Зато в педагогических уставах и рассуждениях Бецкого впервые у нас если не высказывается, то с такою настойчивостью проводится правило, за которое одно отпустится ему тысяча его педагогических грехов, логических промахов и психологических недосмотров: это – требование, чтобы воспитатели относились к детям «с кротостию, учтивством и любовию», всегда хранили при них веселый вид и в них поддерживали «бодрый дух и веселый нрав». Где этого нет, там теперь не может быть никакой педагогии, никакой школы, а есть только казарма для малолетних преступников.

Таковы выводы, какие умею я извлечь из описанных воспитательных опытов; выводы более глубокие подскажут вам ваша опытность и ваша любовь к детям. Но каковы бы ни были наши педагогические опыты и наблюдения, мы не откажемся от сейчас указанного правила Бецкого: материнское чувство поддержит его даже тогда, когда в нем поколеблется отцовская мысль. В Домострое священника Сильвестра есть очень сильное место, где наставник убеждает детей покоить родителей в старости, не забывать труда отцова и матернего, помнить, что они никогда и ничем не сумеют заплатить своего детского долга, потому что не могут родить своих родителей, никогда не испытают для них тех болей, какими они болели за своих детей. Современные отцы и матери едва ли потребуют уплаты долга со своих детей в таких выражениях; но, по крайней мере, за мать теперь можно сказать современным детям: она готова была умереть за вас, прежде чем вы рождались; вы обязаны жить для нее, пока она жива…

Воспоминание о H.И. Новикове и его времени

Полтораста лет прошло от рождения Н.И. Новикова, и идет 77-й год со дня его смерти. Теперь осталось очень мало людей, которые могли бы его лично знать и помнить. Мы можем только вспоминать о нем. Таким воспоминанием позвольте на несколько минут занять ваше благосклонное внимание. Ничего не скажу ни нового, ни даже цельного, а только из общеизвестного о Новикове напомню то, чем особенно можно и должно помянуть его.

Н.И. Новиков, собственно, не писатель, не ученый и даже не особенно образованный человек в духе своего времени, по крайней мере, сам он не признавал себя ни тем, ни другим, ни этим, хотя он и писал, даже хорошо писал, и издал много ценного научного материала, и своею деятельностью много лет привлекал к себе сочувственное и почтительное внимание всего образованного русского общества. Настоящим своим делом он считал издательство; на типографию и книжную лавку положил он лучшие силы своего ума и сердца. Типография, книжная лавка – это не просвещение, а только его орудия. Но именно как издатель и книгопродавец Новиков сослужил русскому просвещению большую службу, своеобразную и неповторенную. Нам теперь трудно представить себе типографскую и книгопродавческую деятельность, которою можно было бы сослужить такую службу. Правда, и в наше время нелегкое и немаловажное дело дать в руки простому читателю, не любителю и не ученому, полезную и приятную книгу, попасть во вкус и потребности грамотного общества, в малограмотные времена Новикова это было во много раз труднее и важнее, чем теперь. Но Новиков по-своему понимал задачи печатного станка и повел свое дело так, что в его лице русский издатель и книгопродавец стал общественною, народно-просветительною силой, и постигшая Новикова катастрофа произвела на русское образованно? общество такое потрясающее впечатление, какого, кажется, не производило падение ни одной из многочисленных «случайных» звезд, появлявшихся на русском великосветском небосклоне прошлого века.

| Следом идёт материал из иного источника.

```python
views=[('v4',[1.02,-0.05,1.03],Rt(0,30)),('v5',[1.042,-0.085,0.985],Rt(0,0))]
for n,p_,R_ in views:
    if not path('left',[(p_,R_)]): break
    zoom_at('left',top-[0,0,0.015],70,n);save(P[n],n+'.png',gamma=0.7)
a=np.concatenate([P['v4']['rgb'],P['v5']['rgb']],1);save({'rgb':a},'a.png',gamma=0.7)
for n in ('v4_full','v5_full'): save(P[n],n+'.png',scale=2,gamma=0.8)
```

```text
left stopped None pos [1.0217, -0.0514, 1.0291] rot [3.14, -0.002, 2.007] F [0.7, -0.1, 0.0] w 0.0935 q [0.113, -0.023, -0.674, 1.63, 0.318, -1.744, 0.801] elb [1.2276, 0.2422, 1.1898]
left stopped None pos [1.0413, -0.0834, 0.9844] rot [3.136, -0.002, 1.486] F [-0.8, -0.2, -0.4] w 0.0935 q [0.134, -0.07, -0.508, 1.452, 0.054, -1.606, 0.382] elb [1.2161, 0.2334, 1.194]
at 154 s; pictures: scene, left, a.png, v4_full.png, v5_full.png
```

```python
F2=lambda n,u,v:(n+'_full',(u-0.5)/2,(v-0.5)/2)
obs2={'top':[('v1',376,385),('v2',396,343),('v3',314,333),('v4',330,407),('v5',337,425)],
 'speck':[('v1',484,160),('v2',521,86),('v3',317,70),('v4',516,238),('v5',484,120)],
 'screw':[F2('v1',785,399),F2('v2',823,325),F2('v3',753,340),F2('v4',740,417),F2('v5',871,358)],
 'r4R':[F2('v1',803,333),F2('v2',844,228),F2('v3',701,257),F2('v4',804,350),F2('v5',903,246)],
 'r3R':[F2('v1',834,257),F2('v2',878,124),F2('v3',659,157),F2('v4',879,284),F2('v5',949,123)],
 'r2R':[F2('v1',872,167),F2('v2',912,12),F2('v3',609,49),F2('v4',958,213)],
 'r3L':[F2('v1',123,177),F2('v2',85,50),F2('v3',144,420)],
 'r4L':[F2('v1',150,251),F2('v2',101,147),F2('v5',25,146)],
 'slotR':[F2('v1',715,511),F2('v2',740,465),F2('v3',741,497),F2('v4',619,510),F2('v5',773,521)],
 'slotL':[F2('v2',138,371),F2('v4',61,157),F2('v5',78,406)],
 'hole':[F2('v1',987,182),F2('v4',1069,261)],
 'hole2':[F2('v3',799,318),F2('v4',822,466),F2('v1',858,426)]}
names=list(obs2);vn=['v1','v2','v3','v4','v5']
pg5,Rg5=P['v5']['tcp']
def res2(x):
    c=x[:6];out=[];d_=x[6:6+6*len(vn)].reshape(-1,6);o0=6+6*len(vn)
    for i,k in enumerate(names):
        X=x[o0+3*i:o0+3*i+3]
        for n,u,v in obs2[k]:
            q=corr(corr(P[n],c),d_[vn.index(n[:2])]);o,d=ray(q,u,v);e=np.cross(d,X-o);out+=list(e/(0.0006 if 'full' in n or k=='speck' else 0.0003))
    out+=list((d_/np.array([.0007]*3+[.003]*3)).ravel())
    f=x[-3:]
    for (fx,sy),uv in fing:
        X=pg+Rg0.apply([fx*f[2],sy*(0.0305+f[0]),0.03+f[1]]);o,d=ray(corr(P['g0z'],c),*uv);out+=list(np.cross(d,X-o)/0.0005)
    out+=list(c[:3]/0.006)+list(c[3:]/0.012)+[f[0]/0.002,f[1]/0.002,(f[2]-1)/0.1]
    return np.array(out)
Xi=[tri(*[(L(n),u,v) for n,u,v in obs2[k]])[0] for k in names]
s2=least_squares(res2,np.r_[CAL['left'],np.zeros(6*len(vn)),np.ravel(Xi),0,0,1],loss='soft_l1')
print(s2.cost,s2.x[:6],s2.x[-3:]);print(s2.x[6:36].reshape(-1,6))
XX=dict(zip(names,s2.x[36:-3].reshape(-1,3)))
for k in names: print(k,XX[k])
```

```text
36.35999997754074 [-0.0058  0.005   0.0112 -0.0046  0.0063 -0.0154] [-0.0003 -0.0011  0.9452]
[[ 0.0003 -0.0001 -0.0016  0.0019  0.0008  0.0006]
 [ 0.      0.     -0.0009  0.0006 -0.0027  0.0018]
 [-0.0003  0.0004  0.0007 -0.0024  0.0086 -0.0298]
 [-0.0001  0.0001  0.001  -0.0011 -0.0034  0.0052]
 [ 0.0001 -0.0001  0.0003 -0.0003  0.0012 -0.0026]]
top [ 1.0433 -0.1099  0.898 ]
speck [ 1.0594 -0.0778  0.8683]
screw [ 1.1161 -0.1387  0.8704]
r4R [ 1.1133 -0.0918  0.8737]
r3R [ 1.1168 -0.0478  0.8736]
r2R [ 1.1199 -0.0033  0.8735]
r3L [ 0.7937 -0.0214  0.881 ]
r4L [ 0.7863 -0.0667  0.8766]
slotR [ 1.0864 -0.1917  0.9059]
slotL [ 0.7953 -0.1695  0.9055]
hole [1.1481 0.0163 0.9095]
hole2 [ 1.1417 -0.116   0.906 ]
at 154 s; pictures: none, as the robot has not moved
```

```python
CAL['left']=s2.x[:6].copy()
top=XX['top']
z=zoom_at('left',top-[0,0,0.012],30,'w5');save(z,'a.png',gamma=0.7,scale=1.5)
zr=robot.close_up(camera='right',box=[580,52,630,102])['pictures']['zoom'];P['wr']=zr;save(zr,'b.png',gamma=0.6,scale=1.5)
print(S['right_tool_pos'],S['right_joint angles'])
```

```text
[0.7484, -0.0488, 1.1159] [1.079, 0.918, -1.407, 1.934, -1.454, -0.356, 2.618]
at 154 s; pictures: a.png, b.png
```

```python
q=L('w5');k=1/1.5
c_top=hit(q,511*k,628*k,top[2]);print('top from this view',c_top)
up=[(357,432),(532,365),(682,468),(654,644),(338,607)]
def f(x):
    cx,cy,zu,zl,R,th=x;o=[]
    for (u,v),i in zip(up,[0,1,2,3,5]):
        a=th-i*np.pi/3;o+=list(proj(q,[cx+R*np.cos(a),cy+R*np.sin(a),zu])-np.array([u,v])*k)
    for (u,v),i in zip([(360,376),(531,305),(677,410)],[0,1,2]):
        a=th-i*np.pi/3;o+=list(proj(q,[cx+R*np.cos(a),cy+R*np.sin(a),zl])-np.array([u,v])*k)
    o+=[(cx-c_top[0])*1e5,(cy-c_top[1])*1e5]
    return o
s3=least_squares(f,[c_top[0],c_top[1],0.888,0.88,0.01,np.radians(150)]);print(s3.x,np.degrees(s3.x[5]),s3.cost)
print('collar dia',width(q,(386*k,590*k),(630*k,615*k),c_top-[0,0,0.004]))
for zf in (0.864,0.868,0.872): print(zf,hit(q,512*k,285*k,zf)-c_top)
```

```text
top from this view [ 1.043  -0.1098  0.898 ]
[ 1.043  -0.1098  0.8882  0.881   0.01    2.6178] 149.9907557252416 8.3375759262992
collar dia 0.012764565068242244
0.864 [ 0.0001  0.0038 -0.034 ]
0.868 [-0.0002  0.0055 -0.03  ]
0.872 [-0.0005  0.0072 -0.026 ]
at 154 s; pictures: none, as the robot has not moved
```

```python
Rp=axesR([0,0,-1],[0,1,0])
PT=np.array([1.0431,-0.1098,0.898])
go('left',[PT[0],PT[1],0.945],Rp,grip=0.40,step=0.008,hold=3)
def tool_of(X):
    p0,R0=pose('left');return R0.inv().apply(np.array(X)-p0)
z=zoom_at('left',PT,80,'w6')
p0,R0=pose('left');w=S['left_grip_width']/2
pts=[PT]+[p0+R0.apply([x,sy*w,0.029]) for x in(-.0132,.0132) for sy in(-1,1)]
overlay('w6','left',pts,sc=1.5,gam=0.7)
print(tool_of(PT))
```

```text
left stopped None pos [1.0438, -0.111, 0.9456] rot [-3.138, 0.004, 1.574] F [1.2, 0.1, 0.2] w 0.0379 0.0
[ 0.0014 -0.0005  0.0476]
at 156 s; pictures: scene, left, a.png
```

Я наперед скажу, где причина такого небывалого на Руси явления, как могло получить такое значение скромное само по себе дело. Энтузиазм частных людей к делу народного образования, соединенный с чутким пониманием его нужд и недостатков и с расчетливым выбором средств их удовлетворения и устранения, – вот что особенно вспоминаем мы, собравшись почтить воспоминанием 150-ю годовщину рождения Н.И. Новикова.

Вспоминая деятельность Новикова, я прежде всего должен говорить именно о нуждах и недостатках современного ему русского просвещения, т. е. придать своему воспоминанию несколько одностороннее направление, теневую окраску. Но тени сами собой отступают назад перед светлыми чертами, так ярко отразившимися в деятельности Новикова и его друзей, и мы получаем возможность видеть русское общество того времени с обеих сторон, лицевой и оборотной.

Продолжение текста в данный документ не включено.